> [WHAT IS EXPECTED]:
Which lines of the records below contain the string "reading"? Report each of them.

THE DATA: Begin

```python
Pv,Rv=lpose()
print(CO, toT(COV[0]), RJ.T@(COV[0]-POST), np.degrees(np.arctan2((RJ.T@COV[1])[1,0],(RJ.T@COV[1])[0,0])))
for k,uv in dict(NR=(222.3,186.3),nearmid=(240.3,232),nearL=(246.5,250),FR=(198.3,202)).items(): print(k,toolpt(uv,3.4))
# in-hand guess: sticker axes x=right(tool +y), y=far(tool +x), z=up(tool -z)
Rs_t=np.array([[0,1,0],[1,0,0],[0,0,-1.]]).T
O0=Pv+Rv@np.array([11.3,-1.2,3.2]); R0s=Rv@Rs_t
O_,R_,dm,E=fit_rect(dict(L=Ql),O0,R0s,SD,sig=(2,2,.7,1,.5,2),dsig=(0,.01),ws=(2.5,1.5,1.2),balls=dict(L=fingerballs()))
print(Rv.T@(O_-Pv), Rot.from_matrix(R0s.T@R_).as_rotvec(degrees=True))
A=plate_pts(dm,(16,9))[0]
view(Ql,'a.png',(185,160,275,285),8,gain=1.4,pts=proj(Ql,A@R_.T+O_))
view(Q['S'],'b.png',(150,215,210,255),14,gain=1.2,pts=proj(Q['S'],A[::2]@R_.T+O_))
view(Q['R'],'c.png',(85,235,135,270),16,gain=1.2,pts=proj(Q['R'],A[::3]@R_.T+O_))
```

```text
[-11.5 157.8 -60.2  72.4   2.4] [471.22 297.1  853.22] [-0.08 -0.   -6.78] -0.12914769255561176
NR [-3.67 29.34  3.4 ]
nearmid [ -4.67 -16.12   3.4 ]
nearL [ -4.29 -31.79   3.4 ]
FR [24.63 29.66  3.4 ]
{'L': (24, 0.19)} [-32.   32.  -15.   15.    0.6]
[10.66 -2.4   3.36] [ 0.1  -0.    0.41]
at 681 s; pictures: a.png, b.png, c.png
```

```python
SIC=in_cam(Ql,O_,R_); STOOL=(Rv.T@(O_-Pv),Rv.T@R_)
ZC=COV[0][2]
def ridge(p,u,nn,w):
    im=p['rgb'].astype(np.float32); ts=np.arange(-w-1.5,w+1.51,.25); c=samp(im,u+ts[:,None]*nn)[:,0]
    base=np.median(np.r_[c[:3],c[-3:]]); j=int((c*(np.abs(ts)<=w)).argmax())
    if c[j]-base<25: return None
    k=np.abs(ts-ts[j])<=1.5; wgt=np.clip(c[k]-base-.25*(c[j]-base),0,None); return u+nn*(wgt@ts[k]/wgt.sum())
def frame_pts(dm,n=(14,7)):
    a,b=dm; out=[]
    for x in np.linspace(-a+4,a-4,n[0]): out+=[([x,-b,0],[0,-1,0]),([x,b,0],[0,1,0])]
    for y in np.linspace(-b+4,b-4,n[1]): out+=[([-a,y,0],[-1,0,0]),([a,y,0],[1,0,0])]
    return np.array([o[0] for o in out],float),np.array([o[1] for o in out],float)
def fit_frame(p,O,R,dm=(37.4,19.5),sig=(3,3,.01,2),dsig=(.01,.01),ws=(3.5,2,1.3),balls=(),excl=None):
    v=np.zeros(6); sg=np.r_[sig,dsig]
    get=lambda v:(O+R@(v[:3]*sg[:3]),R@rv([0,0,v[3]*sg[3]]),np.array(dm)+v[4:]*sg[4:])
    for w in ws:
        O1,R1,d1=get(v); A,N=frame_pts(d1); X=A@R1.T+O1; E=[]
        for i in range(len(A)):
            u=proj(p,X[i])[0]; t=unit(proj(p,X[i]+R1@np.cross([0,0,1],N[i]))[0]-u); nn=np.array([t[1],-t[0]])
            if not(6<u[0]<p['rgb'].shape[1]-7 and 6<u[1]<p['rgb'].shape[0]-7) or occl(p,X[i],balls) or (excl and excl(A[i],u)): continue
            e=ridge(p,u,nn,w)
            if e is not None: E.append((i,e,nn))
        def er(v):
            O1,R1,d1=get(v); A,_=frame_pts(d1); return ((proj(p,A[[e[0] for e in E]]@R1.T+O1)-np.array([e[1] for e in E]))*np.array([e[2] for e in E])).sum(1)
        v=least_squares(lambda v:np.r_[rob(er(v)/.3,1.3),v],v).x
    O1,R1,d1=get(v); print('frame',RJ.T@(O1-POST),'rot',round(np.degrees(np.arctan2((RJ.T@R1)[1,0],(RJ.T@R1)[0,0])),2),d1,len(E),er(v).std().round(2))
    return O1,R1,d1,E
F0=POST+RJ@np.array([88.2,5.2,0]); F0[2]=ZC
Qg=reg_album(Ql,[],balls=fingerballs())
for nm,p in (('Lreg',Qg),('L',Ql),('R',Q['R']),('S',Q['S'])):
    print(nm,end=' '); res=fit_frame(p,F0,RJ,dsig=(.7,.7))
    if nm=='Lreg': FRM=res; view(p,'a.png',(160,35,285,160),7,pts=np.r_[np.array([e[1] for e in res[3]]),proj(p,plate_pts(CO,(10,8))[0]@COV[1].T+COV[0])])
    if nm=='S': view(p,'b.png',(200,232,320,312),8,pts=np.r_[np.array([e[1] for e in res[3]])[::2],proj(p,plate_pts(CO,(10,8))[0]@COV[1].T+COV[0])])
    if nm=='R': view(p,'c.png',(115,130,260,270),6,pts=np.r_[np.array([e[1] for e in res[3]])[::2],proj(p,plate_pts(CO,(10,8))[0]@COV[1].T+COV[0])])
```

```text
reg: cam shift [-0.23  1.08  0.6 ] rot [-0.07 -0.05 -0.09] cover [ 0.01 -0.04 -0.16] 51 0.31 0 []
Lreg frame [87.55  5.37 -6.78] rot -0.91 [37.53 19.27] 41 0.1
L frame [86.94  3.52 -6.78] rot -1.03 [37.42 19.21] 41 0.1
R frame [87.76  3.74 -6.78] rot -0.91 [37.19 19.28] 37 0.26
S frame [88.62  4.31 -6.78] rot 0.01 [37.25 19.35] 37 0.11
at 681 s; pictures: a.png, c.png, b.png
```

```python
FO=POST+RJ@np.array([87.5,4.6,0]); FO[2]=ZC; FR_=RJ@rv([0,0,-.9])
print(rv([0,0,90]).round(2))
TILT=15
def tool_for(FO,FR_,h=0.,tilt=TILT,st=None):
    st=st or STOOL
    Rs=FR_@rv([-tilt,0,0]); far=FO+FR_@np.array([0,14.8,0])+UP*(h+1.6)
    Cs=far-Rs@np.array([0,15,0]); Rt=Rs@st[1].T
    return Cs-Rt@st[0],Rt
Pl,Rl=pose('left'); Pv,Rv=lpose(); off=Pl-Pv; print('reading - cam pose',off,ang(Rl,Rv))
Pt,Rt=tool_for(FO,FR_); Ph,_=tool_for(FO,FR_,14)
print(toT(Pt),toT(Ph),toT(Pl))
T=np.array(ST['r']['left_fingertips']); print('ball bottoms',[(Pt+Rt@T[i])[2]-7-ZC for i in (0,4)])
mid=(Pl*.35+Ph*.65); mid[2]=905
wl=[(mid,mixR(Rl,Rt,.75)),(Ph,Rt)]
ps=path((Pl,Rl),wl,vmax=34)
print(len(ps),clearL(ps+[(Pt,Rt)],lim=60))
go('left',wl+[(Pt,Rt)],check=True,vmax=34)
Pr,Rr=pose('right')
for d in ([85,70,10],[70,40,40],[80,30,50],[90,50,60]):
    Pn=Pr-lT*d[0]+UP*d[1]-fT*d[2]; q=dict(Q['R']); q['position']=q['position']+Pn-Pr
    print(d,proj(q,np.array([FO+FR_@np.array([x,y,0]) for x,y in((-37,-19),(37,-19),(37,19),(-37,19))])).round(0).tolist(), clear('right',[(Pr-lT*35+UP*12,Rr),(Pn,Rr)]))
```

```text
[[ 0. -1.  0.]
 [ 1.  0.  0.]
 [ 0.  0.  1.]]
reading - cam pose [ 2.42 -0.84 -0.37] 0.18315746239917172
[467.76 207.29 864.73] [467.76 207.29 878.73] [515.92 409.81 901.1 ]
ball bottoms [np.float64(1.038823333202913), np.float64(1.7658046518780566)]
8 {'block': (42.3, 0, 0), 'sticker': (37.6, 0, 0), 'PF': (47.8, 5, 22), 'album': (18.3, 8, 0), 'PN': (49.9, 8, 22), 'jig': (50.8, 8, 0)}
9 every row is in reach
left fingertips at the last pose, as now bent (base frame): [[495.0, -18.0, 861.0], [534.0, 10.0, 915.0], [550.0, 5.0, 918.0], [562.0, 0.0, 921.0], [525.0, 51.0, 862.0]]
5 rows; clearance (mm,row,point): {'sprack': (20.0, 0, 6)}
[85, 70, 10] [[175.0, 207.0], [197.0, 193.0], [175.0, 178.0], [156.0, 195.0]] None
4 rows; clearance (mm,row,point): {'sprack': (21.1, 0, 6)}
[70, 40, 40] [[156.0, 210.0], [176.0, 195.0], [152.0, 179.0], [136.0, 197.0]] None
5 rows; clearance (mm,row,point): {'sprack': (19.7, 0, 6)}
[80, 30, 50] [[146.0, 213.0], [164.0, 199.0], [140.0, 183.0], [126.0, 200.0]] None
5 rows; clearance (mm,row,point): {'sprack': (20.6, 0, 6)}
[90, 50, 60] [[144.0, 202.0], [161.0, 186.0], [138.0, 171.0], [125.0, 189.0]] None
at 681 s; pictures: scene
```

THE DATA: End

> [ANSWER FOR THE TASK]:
Pl,Rl=pose('left'); Pv,Rv=lpose(); off=Pl-Pv; print('reading - cam pose',off,ang(Rl,Rv))
reading - cam pose [ 2.42 -0.84 -0.37] 0.18315746239917172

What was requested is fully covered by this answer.